The task force also recommended that ill-gotten gains collected by the OSC be returned to harmed investors through a process overseen by the provincial courts.

Other proposals included increasing the maximum penalties for securities offences to $5 million from $1 million for regulatory proceedings, and to $10 million from $5 million in quasi-criminal cases.

The report recommended expanding civil liability for misrepresentations in an offering memorandum beyond those made by just the issuer to include others responsible for disclosure in exempt-market deals, such as a deal’s promoters and the issuer’s directors.

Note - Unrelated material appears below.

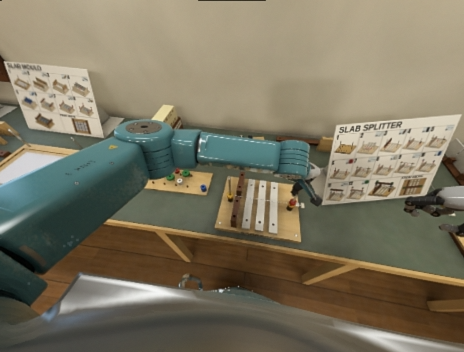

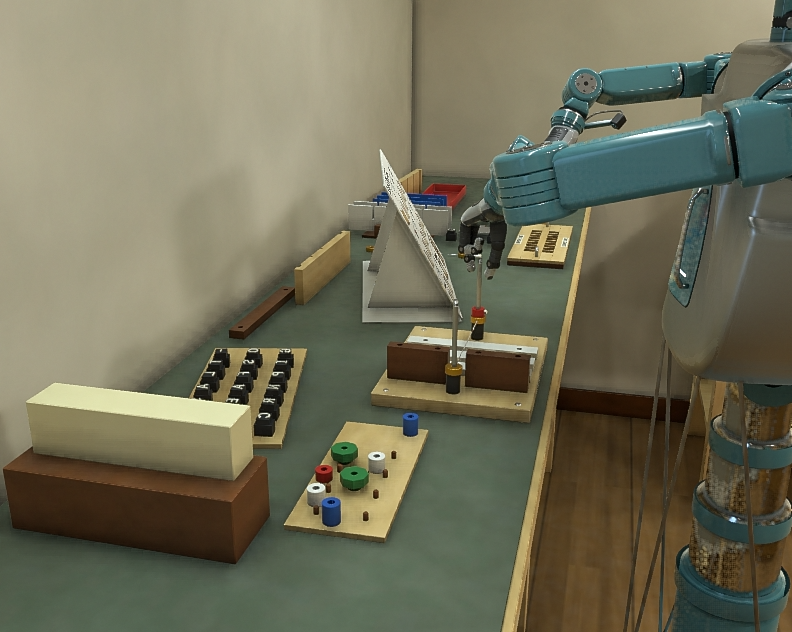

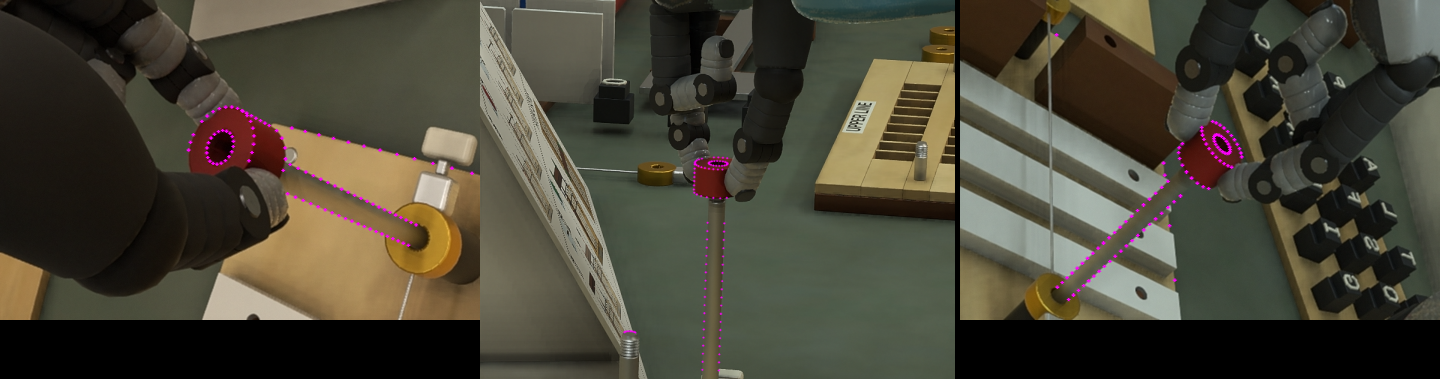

This would give the OSC the ability to ensure that civil liability for misrepresentations in a prospectus applies to novel deal structures that may be falling through the cracks.

To enhance access to compensation for harmed investors, the task force recommended the OSC designate a dispute-resolution service with the authority to issue binding recommendations. If implementing binding authority for the Ombudsman for Banking Services and Investments proves too difficult, the report said Ontario should go it alone and designate a homegrown alternative.

To make quasi-criminal investigations easier to pursue, the report recommended the courts be given the power to issue production orders that would require people and companies that are not under investigation to provide relevant records to OSC investigators.

However, the task force also recommended several curbs on the OSC’s investigative powers, such as giving the targets of OSC investigations “greater rights,” including the opportunity to contest evidence requests. The report stated there should be processes to address disputes over demands for evidence from OSC enforcement staff.

Furthermore, the task force recommended a statutory amendment to confirm that the OSC can’t require documents that are considered privileged (e.g., communications between a lawyer and client) be provided to OSC investigators.

The task force’s report also recommended expanding exceptions to the requirement to keep the contents of investigation orders confidential.